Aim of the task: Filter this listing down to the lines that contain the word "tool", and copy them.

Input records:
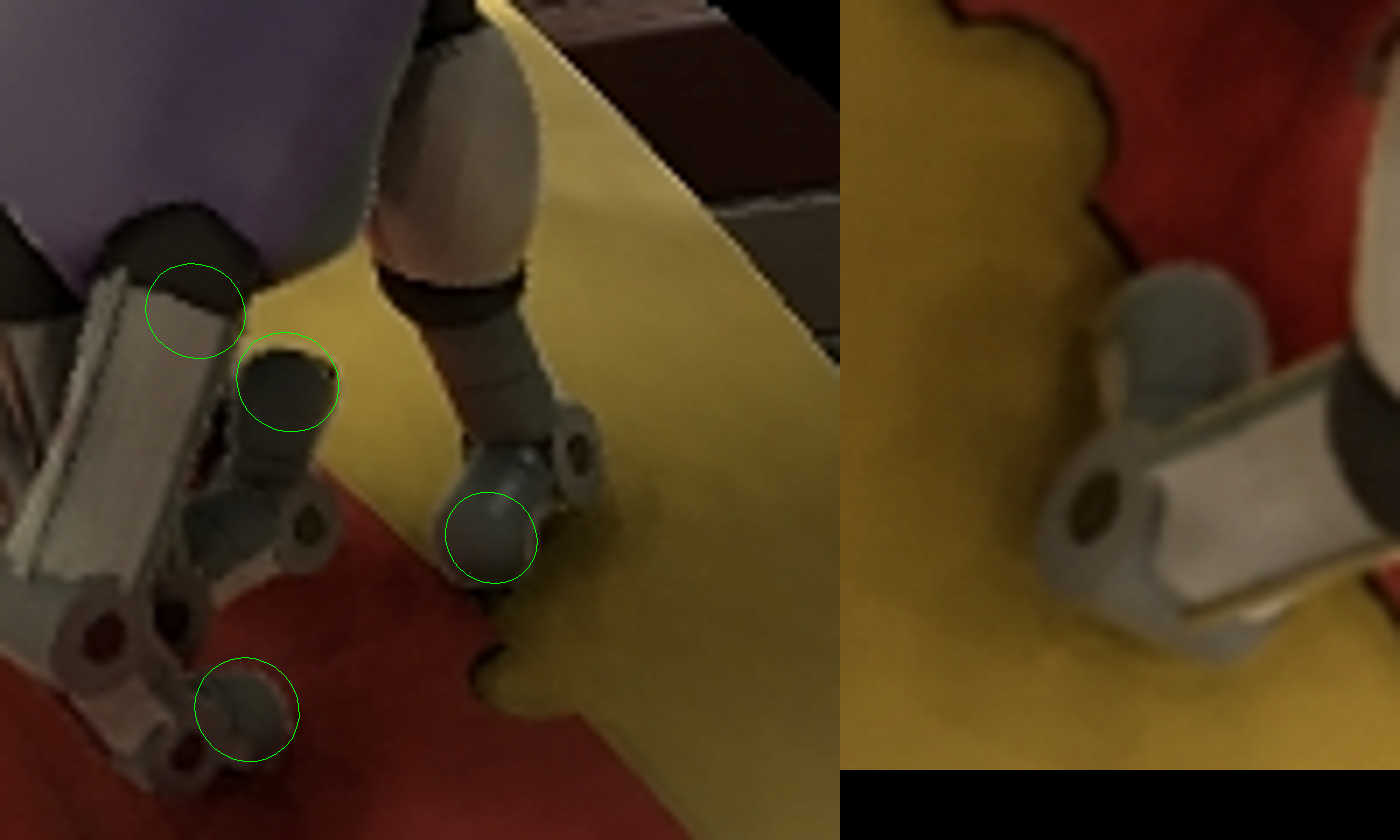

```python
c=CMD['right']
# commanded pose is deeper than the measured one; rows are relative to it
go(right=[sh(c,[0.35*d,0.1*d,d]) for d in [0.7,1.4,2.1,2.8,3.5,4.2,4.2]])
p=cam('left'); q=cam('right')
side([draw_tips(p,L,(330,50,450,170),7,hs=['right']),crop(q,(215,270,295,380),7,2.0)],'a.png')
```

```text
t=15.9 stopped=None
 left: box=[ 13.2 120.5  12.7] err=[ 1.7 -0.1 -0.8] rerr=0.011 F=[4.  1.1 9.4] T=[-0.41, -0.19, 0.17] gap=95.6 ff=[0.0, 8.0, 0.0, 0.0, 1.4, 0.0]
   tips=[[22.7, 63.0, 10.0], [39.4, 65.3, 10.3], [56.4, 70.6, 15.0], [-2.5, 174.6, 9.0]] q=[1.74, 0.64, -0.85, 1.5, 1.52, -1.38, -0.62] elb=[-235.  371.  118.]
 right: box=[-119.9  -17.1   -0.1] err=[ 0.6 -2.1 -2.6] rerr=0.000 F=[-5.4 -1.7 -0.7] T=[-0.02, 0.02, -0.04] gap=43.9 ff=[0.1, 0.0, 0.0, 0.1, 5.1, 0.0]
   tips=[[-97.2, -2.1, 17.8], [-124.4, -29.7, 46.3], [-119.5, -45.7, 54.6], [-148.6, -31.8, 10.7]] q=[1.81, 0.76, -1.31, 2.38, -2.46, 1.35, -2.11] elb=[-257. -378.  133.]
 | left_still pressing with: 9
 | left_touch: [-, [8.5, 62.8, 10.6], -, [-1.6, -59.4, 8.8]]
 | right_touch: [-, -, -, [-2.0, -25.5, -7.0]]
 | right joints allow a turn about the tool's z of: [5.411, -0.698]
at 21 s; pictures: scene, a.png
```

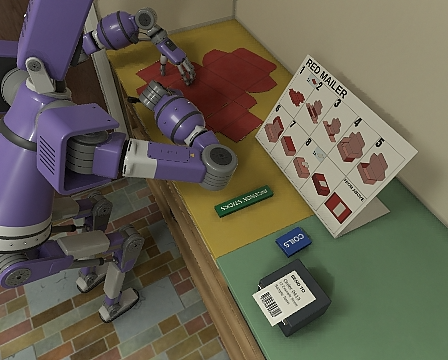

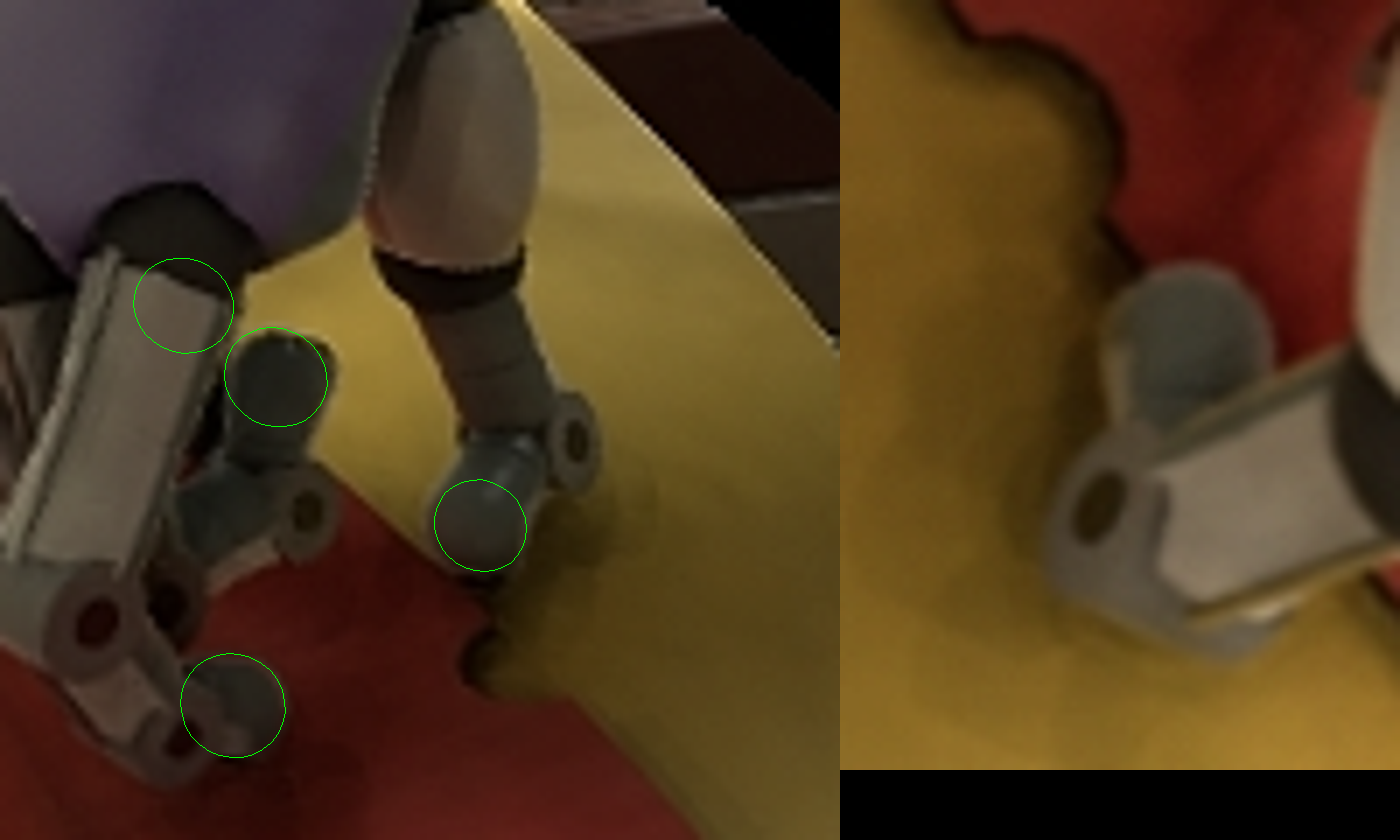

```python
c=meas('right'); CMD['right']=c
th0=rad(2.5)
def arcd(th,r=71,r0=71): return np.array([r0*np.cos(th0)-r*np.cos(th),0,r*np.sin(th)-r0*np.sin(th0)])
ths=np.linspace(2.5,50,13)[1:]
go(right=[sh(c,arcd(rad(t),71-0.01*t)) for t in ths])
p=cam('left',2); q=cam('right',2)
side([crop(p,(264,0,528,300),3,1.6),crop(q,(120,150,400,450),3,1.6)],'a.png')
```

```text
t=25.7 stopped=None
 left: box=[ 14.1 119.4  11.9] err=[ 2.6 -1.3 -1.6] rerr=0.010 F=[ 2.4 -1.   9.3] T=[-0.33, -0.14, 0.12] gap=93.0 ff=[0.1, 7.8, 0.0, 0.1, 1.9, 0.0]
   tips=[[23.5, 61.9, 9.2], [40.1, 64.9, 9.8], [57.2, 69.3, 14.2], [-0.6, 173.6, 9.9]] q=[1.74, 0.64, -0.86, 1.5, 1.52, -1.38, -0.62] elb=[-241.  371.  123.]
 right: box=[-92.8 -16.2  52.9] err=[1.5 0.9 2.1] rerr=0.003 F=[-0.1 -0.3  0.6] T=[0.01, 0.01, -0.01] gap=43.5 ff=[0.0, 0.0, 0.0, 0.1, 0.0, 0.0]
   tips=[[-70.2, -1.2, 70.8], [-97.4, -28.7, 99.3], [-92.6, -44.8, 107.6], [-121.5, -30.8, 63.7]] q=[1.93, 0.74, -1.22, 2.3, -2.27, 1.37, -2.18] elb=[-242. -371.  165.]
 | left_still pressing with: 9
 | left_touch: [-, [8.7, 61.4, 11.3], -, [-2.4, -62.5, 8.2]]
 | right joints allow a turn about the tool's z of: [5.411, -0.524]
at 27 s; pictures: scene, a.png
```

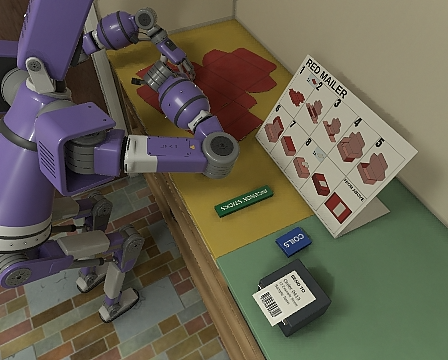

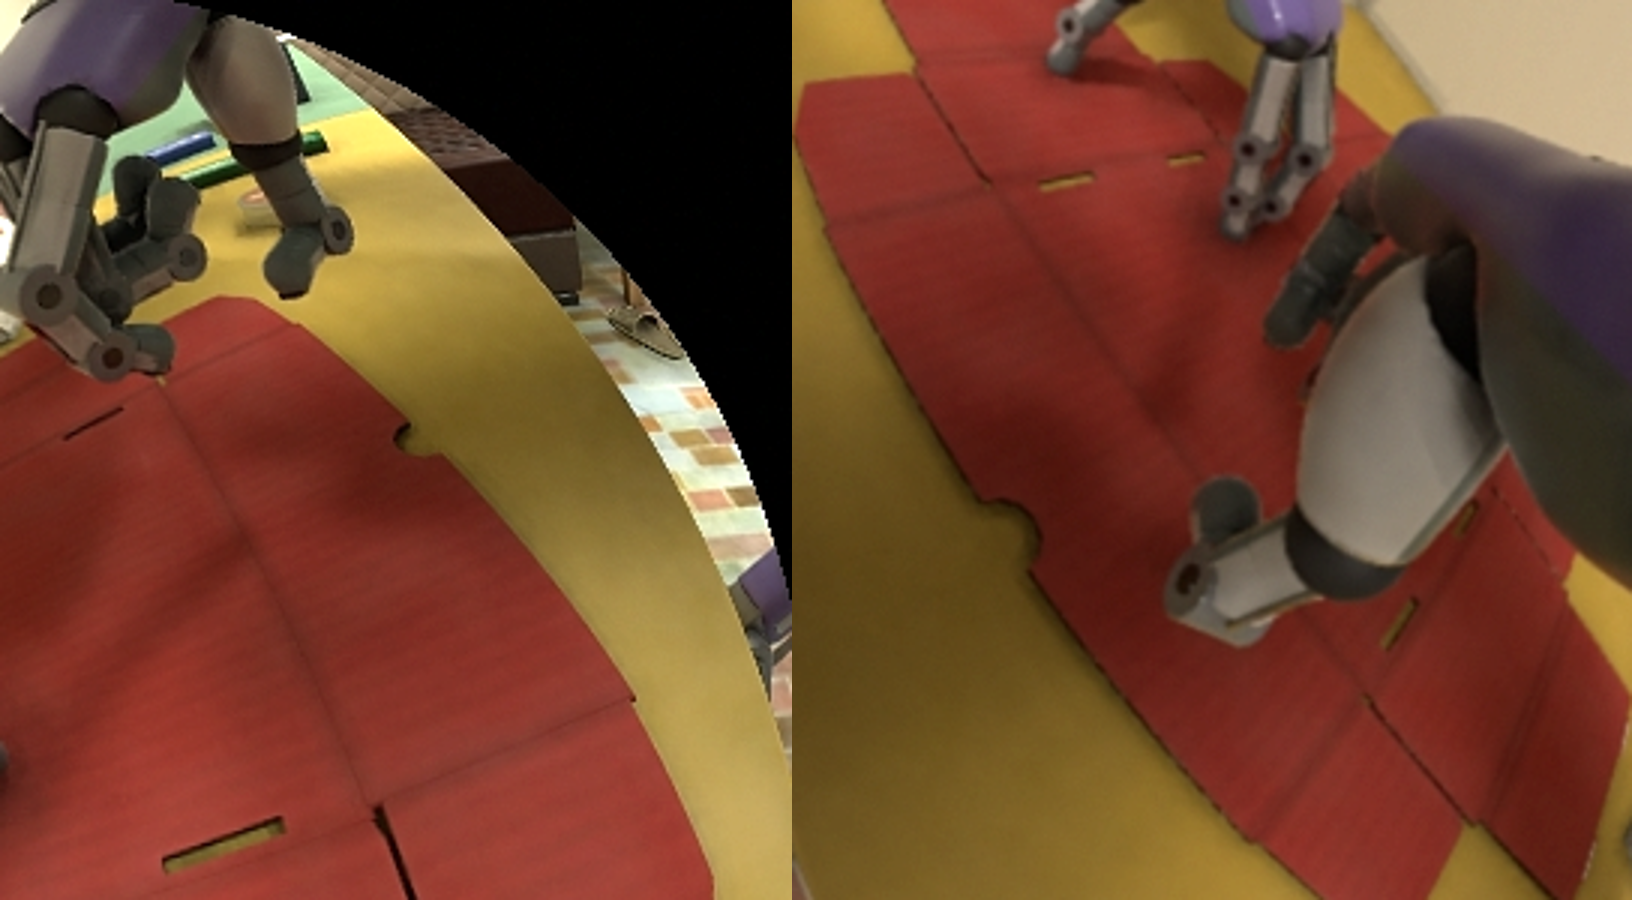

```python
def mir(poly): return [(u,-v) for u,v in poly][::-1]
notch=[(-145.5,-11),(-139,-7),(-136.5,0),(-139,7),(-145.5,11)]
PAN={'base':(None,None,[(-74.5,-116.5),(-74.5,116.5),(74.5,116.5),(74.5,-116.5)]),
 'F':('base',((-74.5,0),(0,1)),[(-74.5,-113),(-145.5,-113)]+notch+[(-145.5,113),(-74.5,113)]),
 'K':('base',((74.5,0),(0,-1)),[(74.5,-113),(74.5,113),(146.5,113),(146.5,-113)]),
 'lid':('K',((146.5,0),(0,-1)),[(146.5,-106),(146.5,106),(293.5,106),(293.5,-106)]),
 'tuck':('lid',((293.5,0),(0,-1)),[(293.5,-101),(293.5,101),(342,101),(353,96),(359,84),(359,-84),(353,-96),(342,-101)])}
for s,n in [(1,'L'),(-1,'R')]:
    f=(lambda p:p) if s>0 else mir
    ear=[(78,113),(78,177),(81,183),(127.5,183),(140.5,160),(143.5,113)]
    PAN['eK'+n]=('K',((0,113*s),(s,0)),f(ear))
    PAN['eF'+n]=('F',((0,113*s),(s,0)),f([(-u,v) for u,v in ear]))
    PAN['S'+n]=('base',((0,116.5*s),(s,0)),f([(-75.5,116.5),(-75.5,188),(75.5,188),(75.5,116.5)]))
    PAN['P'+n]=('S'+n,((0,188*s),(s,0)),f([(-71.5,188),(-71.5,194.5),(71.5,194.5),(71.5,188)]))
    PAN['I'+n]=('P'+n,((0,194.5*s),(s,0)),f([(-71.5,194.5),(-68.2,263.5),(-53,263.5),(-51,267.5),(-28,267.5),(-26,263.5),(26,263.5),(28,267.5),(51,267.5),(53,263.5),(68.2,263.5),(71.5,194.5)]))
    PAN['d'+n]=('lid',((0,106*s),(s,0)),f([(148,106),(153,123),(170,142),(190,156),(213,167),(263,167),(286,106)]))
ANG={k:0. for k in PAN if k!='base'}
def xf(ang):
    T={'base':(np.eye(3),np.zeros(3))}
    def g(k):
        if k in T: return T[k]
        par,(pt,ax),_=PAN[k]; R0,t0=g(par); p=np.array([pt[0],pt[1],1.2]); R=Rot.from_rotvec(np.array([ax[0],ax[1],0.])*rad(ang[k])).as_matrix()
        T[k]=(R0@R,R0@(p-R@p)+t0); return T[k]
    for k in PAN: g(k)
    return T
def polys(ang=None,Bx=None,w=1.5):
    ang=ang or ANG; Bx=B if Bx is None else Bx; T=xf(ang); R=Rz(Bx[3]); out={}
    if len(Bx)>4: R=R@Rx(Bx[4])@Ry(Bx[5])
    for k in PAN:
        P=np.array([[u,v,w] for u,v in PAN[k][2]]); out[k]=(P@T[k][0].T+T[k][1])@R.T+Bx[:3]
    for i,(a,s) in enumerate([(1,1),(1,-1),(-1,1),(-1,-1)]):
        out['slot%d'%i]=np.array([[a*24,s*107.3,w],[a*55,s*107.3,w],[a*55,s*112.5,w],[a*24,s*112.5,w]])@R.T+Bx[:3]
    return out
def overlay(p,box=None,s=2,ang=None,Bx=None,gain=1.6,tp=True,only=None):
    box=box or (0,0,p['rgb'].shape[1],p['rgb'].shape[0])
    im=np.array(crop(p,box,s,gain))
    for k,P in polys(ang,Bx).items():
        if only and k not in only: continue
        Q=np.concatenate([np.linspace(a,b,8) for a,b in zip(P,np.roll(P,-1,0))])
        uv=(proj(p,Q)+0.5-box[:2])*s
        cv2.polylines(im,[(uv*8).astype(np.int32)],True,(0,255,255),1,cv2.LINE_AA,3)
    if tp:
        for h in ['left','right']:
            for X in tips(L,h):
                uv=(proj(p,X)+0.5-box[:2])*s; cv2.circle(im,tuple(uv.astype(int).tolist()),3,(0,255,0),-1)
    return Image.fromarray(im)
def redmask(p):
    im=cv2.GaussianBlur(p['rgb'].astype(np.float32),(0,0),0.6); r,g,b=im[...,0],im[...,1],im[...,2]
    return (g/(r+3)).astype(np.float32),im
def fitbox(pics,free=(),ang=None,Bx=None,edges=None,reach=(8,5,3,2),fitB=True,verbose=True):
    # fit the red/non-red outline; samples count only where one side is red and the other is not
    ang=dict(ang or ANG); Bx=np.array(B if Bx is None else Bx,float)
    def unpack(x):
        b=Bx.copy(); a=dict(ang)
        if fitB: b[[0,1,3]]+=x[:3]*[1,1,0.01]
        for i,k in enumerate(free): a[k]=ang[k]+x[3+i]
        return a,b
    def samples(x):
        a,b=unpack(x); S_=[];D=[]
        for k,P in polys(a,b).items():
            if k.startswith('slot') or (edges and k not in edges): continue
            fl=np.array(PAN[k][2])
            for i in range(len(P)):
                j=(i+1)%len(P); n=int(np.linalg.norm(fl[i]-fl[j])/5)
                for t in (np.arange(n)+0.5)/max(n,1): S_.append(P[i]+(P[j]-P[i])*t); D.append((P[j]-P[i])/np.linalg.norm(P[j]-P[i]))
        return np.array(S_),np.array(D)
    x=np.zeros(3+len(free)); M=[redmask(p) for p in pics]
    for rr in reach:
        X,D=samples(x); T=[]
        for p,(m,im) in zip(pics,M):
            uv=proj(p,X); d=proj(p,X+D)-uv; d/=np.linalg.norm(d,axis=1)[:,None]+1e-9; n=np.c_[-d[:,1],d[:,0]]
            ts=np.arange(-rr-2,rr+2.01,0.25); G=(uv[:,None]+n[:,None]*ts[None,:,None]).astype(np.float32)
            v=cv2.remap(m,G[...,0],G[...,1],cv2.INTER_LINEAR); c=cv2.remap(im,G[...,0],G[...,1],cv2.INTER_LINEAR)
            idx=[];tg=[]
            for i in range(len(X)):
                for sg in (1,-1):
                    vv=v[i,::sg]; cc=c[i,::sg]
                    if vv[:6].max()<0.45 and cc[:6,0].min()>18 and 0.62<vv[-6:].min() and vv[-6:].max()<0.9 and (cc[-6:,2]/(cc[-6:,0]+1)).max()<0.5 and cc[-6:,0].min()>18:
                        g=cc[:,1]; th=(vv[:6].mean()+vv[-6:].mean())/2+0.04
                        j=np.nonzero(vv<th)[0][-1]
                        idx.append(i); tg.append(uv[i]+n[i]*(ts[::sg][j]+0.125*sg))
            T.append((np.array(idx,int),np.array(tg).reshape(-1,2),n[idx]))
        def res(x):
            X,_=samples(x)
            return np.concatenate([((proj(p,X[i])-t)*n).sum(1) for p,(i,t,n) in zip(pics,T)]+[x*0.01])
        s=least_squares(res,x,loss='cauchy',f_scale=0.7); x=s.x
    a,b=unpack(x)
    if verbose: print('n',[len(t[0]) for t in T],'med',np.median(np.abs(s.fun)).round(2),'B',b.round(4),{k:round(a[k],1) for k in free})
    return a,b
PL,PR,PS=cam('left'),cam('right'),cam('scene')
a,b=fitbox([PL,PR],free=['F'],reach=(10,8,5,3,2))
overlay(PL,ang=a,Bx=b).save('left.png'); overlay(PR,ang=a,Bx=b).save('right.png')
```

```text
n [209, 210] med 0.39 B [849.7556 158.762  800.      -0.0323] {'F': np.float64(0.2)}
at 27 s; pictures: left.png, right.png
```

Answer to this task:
 | right joints allow a turn about the tool's z of: [5.411, -0.698]
 | right joints allow a turn about the tool's z of: [5.411, -0.524]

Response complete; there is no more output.